Today I did circumcisions.I’m not sure how many I did in the end but it was about 15. I was part of a team of doctors, nurses and numerous other helpers and NGO’s that did 127 circumcisions in a rural community hall. The day was part of a massive nationwide initiative to exterminate the dreaded foreskin in yet another bid to reduce the transmission of HIV.Quoted figures range from 40 to 60% reduction in transmission, so maybe this will make a difference this time.The last ABC initiative failed dismally because no-one Abstained, no-one could Be faithful and both culture and the church disagreed with the Condom!It was a fantastic day which I enjoyed immensely.I was slightly anxious on the drive out in that I had never before done a circumcision, which isn’t exactly a routine Emergency medicine procedure, but my fears were soon laid to rest by a feisty doctor from Johannesburg.She took us through their recipe which was focused and succinct.The anxious participants (no longer called patients or clients) waited in the sun outside nibbling on large pink polony sandwiches while we prepared the makeshift hall into an ‘operating theatre’ with colourful curtains, operating couches, lighting, sterile packs, needles and washing facilities.The process was a production line second to none.The nurses prepared the patient, infiltrated the base of the penis with local anaesthetic, cleaned and draped.Doctors then took over, stretching the foreskin to its max, clamping and then with a flick of a blade the deed was done.Some quick cautery to control bleeding, 4 carefully placed sutures and then back to the nurses who completed the suturing, did dressings and gave advice for ongoing care.This involved instructing the lads to place their tattered member in a cup of water laced with 4 tea-spoons of salt three times per day and also to refrain from intercourse for 6 weeks.This allows time for the epithelium to heal over and reduce transmission.The day was a resounding success and we finished by watching a fabulous African sunset and listening to our medical director on his guitar and then joined hands in the mandatory prayer.

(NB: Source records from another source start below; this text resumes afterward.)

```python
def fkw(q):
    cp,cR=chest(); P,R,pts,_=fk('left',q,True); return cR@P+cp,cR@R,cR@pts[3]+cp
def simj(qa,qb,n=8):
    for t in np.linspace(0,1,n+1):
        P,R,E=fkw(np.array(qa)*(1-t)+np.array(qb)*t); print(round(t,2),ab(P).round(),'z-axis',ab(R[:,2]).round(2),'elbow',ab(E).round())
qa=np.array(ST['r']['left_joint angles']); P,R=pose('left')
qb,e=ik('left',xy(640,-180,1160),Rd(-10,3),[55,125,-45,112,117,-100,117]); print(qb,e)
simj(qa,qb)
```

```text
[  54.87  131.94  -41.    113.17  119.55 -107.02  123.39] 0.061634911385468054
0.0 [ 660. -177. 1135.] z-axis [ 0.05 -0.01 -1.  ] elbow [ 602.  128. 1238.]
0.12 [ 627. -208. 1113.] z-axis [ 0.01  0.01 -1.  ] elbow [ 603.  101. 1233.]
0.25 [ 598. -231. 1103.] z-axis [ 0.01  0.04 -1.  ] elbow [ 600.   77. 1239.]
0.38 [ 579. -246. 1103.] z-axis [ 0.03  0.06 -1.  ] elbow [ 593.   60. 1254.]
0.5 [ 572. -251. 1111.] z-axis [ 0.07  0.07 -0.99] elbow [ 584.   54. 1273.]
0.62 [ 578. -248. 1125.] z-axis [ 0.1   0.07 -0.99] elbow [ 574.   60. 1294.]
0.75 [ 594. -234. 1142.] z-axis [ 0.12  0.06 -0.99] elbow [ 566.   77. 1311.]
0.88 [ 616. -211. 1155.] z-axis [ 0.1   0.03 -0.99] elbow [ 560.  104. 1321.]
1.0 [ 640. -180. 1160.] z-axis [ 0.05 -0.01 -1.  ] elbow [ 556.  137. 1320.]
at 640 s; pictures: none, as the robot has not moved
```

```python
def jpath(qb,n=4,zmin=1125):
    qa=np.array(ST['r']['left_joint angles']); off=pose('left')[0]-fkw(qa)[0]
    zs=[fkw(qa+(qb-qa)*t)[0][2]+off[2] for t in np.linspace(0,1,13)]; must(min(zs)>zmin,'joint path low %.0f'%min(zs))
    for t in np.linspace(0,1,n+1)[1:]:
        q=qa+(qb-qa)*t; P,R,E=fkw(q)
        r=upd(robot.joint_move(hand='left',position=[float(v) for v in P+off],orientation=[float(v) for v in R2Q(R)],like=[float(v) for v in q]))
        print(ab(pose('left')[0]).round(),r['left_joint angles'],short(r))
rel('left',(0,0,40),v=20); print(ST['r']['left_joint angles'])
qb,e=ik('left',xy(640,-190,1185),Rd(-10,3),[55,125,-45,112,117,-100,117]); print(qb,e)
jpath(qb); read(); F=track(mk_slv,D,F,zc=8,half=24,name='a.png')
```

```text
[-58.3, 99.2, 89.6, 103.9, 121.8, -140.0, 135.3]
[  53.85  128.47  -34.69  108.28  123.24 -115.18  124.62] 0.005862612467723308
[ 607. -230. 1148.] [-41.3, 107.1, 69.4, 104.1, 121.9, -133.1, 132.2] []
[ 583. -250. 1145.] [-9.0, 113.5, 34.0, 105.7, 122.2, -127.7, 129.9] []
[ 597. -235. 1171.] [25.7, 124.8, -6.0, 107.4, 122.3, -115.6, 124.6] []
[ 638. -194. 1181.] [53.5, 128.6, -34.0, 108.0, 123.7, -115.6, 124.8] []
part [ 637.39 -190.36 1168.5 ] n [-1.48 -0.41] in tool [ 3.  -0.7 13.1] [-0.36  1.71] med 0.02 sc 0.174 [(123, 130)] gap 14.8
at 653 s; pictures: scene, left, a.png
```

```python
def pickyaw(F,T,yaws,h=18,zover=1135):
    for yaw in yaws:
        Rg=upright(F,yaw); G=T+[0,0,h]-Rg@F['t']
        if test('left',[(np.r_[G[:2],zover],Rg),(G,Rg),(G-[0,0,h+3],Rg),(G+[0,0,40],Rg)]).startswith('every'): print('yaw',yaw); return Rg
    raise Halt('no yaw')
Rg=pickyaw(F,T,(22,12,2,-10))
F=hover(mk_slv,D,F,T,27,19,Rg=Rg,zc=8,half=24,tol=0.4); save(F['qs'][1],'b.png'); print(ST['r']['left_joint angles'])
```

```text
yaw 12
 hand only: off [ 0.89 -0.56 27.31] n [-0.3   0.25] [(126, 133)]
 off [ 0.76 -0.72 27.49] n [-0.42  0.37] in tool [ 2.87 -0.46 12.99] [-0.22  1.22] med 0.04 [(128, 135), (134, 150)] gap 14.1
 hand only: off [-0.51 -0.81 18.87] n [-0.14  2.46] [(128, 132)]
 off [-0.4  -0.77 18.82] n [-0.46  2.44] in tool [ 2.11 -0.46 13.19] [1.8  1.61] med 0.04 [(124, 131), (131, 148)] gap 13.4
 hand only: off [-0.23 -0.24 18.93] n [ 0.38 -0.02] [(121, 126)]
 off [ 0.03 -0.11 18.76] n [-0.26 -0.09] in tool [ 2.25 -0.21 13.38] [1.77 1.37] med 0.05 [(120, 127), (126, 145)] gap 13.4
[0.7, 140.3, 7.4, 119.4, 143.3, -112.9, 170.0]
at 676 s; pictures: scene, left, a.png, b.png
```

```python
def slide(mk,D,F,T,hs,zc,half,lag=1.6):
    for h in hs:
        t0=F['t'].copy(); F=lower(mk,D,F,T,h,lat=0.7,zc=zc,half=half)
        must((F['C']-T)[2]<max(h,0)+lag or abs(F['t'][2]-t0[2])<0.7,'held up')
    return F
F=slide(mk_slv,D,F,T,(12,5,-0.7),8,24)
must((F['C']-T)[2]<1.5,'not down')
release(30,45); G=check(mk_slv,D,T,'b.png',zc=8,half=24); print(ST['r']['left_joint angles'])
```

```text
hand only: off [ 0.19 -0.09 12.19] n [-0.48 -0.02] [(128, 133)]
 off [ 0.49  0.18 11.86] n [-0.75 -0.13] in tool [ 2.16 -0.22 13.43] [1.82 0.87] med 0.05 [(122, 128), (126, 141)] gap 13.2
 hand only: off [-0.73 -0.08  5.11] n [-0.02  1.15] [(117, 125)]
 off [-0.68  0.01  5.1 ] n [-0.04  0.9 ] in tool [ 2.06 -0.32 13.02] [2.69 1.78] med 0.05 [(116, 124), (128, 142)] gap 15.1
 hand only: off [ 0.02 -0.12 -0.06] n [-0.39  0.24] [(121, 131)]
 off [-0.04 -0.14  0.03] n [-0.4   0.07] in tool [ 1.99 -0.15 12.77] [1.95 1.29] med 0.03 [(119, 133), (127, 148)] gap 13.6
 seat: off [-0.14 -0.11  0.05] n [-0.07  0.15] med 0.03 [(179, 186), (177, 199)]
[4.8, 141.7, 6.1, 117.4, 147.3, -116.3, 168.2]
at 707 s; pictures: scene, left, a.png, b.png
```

Religion here has been interesting.The hospital was started by missionaries who were apparently given the hill on which the hospital stands because the local Zulu chief considered the hill useless because it frequently got struck by lightning! The missionaries did an amazing job, so much so that the government nationalized all the mission hospitals in the nineties and now runs them on a shoestring and forbids much needed NGO assistance in them.The Christian faith persists though and provides a fabric which pervades throughout the hospital.Most of the doctors here are active Christians and take part in pre-ward round prayers every morning, bible study on Wednesday and a church service on Sunday evening.Prayers are held before every surgical operation and a flamboyant ‘preacher’ does the rounds of the wards praying for all and sundry, which I very much encourage, given the dire straights of most of our clientele.
Every morning we do a teaching ward round in one of the wards.On Friday it was the children’s’ ward and it is always a profound experience.After seeing the usual collection of broken limbs, burns and surgical cases we moved into the isolation area which is a sight to behold.About a dozen cots hold minuscule infants, some with spaceship-like head-box oxygen, and others with iv drips and fluid running into tiny limbs and still others with ultraviolet light or even in incubators.The first one is only 7 months old and his nasty pneumonia has been treated in the community in the traditional fashion with a green sunlight soap enema. This usually has devastating consequences and causes fulminant diarrhoea and frequently kidney failure.The child will survive this time and is now on antibiotics and iv fluids.The cot next door holds a 6 month old baby girl who was born at 27 weeks and miraculously survived.She has started her fragile life badly.Not only is she HIV positive, thanks to her mother, but also has Tuberculosis.This means that she is on no less than about eight different medications daily.She has bad oral thrush, a nasty chest infection and, to top it all, spina bifida.The albino baby next to her has also had a Zulu enema and she too is on iv fluids to save her kidneys.Unfortunately her liver is battling and she is becoming coagulopathic.And on it goes…..failure to thrive, malnutrition, measles, etc.etc.The five biggest killers here are malnutrition, gastroenteritis, pneumonia, TB and HIV.These are what keeps us busy every day.
Socially life has been wonderful.We had a spectacular weeks holiday exploring our area with my sister and her family.Numerous game drives, long golden beaches, scuba diving and time relaxing around pools made for an amazing time.Again and again we are reminded of the paradise in which we find ourselves and sometimes wishing it will go on forever!